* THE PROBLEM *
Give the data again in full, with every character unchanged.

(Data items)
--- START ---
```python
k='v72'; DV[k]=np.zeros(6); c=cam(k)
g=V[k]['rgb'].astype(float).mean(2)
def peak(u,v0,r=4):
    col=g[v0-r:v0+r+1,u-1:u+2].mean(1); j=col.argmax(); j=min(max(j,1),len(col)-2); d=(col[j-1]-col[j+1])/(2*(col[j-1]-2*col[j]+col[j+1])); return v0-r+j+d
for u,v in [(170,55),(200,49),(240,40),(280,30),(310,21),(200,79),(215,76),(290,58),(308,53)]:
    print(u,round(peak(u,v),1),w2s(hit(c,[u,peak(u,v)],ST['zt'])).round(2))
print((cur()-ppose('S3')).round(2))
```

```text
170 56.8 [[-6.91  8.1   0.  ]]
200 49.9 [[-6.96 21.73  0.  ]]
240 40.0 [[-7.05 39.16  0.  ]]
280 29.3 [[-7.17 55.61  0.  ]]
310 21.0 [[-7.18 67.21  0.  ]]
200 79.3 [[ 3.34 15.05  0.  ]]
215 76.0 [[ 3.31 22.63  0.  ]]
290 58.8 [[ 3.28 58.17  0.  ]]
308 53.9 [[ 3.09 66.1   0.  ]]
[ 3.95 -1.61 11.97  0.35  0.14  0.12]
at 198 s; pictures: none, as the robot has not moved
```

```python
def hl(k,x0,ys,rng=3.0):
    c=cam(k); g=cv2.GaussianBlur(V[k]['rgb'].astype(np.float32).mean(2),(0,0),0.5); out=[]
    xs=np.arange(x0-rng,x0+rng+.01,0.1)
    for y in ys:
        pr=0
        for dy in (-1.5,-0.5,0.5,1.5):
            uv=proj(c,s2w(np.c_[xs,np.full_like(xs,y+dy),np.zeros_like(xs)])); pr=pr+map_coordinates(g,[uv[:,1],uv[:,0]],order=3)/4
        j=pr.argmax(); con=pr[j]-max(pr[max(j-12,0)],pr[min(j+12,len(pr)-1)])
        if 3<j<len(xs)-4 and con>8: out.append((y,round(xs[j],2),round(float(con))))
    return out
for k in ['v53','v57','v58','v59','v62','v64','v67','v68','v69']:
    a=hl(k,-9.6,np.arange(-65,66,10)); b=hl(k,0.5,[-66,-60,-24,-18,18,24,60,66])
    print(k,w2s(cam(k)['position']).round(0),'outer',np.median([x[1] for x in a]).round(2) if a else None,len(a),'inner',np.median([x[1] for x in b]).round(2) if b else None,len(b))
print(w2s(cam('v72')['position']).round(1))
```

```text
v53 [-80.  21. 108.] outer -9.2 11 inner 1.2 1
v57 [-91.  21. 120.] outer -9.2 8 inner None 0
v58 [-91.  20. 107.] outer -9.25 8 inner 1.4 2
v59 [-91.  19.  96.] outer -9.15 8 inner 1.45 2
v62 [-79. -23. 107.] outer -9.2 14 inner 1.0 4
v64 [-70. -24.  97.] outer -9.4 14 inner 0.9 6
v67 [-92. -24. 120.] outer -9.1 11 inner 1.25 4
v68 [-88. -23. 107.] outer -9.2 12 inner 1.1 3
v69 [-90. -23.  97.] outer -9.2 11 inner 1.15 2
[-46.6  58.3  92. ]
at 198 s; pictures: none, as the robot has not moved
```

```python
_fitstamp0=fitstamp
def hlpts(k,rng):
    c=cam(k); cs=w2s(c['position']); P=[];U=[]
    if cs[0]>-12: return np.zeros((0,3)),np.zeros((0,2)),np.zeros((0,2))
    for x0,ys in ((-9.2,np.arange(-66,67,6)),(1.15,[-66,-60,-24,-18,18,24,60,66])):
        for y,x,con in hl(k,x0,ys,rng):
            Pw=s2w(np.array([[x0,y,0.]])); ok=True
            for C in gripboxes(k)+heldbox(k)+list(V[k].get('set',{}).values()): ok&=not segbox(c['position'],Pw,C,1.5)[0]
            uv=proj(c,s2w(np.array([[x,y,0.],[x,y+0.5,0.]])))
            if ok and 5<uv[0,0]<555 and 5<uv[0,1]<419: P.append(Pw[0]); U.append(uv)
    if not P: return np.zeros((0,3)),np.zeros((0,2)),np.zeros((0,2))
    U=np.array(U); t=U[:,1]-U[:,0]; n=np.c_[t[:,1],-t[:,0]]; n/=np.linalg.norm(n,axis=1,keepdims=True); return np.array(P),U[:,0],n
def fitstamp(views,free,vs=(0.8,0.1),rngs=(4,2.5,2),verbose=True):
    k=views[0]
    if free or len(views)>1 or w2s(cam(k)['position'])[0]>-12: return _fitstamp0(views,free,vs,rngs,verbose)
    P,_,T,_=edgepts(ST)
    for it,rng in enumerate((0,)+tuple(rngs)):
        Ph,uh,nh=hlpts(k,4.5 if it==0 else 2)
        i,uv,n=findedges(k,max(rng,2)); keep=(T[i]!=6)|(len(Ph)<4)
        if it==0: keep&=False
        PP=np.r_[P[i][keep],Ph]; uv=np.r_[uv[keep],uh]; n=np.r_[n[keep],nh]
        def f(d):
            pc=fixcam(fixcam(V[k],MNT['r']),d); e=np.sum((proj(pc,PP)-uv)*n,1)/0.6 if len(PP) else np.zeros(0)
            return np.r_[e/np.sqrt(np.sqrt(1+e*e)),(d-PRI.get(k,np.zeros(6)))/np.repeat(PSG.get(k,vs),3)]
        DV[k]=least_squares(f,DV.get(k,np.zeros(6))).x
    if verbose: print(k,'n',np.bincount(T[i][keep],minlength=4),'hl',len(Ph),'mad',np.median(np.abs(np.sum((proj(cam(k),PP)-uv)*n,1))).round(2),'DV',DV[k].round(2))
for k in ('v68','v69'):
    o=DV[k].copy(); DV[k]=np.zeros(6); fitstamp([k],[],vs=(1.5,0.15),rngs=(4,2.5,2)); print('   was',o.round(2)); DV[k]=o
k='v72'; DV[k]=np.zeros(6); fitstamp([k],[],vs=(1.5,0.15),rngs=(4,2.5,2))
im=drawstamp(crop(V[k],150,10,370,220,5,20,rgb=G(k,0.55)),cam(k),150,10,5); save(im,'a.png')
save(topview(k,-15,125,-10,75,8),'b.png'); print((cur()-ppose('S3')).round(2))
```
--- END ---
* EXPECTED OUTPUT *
```python
k='v72'; DV[k]=np.zeros(6); c=cam(k)
g=V[k]['rgb'].astype(float).mean(2)
def peak(u,v0,r=4):
    col=g[v0-r:v0+r+1,u-1:u+2].mean(1); j=col.argmax(); j=min(max(j,1),len(col)-2); d=(col[j-1]-col[j+1])/(2*(col[j-1]-2*col[j]+col[j+1])); return v0-r+j+d
for u,v in [(170,55),(200,49),(240,40),(280,30),(310,21),(200,79),(215,76),(290,58),(308,53)]:
    print(u,round(peak(u,v),1),w2s(hit(c,[u,peak(u,v)],ST['zt'])).round(2))
print((cur()-ppose('S3')).round(2))
```

```text
170 56.8 [[-6.91  8.1   0.  ]]
200 49.9 [[-6.96 21.73  0.  ]]
240 40.0 [[-7.05 39.16  0.  ]]
280 29.3 [[-7.17 55.61  0.  ]]
310 21.0 [[-7.18 67.21  0.  ]]
200 79.3 [[ 3.34 15.05  0.  ]]
215 76.0 [[ 3.31 22.63  0.  ]]
290 58.8 [[ 3.28 58.17  0.  ]]
308 53.9 [[ 3.09 66.1   0.  ]]
[ 3.95 -1.61 11.97  0.35  0.14  0.12]
at 198 s; pictures: none, as the robot has not moved
```

```python
def hl(k,x0,ys,rng=3.0):
    c=cam(k); g=cv2.GaussianBlur(V[k]['rgb'].astype(np.float32).mean(2),(0,0),0.5); out=[]
    xs=np.arange(x0-rng,x0+rng+.01,0.1)
    for y in ys:
        pr=0
        for dy in (-1.5,-0.5,0.5,1.5):
            uv=proj(c,s2w(np.c_[xs,np.full_like(xs,y+dy),np.zeros_like(xs)])); pr=pr+map_coordinates(g,[uv[:,1],uv[:,0]],order=3)/4
        j=pr.argmax(); con=pr[j]-max(pr[max(j-12,0)],pr[min(j+12,len(pr)-1)])
        if 3<j<len(xs)-4 and con>8: out.append((y,round(xs[j],2),round(float(con))))
    return out
for k in ['v53','v57','v58','v59','v62','v64','v67','v68','v69']:
    a=hl(k,-9.6,np.arange(-65,66,10)); b=hl(k,0.5,[-66,-60,-24,-18,18,24,60,66])
    print(k,w2s(cam(k)['position']).round(0),'outer',np.median([x[1] for x in a]).round(2) if a else None,len(a),'inner',np.median([x[1] for x in b]).round(2) if b else None,len(b))
print(w2s(cam('v72')['position']).round(1))
```

```text
v53 [-80.  21. 108.] outer -9.2 11 inner 1.2 1
v57 [-91.  21. 120.] outer -9.2 8 inner None 0
v58 [-91.  20. 107.] outer -9.25 8 inner 1.4 2
v59 [-91.  19.  96.] outer -9.15 8 inner 1.45 2
v62 [-79. -23. 107.] outer -9.2 14 inner 1.0 4
v64 [-70. -24.  97.] outer -9.4 14 inner 0.9 6
v67 [-92. -24. 120.] outer -9.1 11 inner 1.25 4
v68 [-88. -23. 107.] outer -9.2 12 inner 1.1 3
v69 [-90. -23.  97.] outer -9.2 11 inner 1.15 2
[-46.6  58.3  92. ]
at 198 s; pictures: none, as the robot has not moved
```

```python
_fitstamp0=fitstamp
def hlpts(k,rng):
    c=cam(k); cs=w2s(c['position']); P=[];U=[]
    if cs[0]>-12: return np.zeros((0,3)),np.zeros((0,2)),np.zeros((0,2))
    for x0,ys in ((-9.2,np.arange(-66,67,6)),(1.15,[-66,-60,-24,-18,18,24,60,66])):
        for y,x,con in hl(k,x0,ys,rng):
            Pw=s2w(np.array([[x0,y,0.]])); ok=True
            for C in gripboxes(k)+heldbox(k)+list(V[k].get('set',{}).values()): ok&=not segbox(c['position'],Pw,C,1.5)[0]
            uv=proj(c,s2w(np.array([[x,y,0.],[x,y+0.5,0.]])))
            if ok and 5<uv[0,0]<555 and 5<uv[0,1]<419: P.append(Pw[0]); U.append(uv)
    if not P: return np.zeros((0,3)),np.zeros((0,2)),np.zeros((0,2))
    U=np.array(U); t=U[:,1]-U[:,0]; n=np.c_[t[:,1],-t[:,0]]; n/=np.linalg.norm(n,axis=1,keepdims=True); return np.array(P),U[:,0],n
def fitstamp(views,free,vs=(0.8,0.1),rngs=(4,2.5,2),verbose=True):
    k=views[0]
    if free or len(views)>1 or w2s(cam(k)['position'])[0]>-12: return _fitstamp0(views,free,vs,rngs,verbose)
    P,_,T,_=edgepts(ST)
    for it,rng in enumerate((0,)+tuple(rngs)):
        Ph,uh,nh=hlpts(k,4.5 if it==0 else 2)
        i,uv,n=findedges(k,max(rng,2)); keep=(T[i]!=6)|(len(Ph)<4)
        if it==0: keep&=False
        PP=np.r_[P[i][keep],Ph]; uv=np.r_[uv[keep],uh]; n=np.r_[n[keep],nh]
        def f(d):
            pc=fixcam(fixcam(V[k],MNT['r']),d); e=np.sum((proj(pc,PP)-uv)*n,1)/0.6 if len(PP) else np.zeros(0)
            return np.r_[e/np.sqrt(np.sqrt(1+e*e)),(d-PRI.get(k,np.zeros(6)))/np.repeat(PSG.get(k,vs),3)]
        DV[k]=least_squares(f,DV.get(k,np.zeros(6))).x
    if verbose: print(k,'n',np.bincount(T[i][keep],minlength=4),'hl',len(Ph),'mad',np.median(np.abs(np.sum((proj(cam(k),PP)-uv)*n,1))).round(2),'DV',DV[k].round(2))
for k in ('v68','v69'):
    o=DV[k].copy(); DV[k]=np.zeros(6); fitstamp([k],[],vs=(1.5,0.15),rngs=(4,2.5,2)); print('   was',o.round(2)); DV[k]=o
k='v72'; DV[k]=np.zeros(6); fitstamp([k],[],vs=(1.5,0.15),rngs=(4,2.5,2))
im=drawstamp(crop(V[k],150,10,370,220,5,20,rgb=G(k,0.55)),cam(k),150,10,5); save(im,'a.png')
save(topview(k,-15,125,-10,75,8),'b.png'); print((cur()-ppose('S3')).round(2))
```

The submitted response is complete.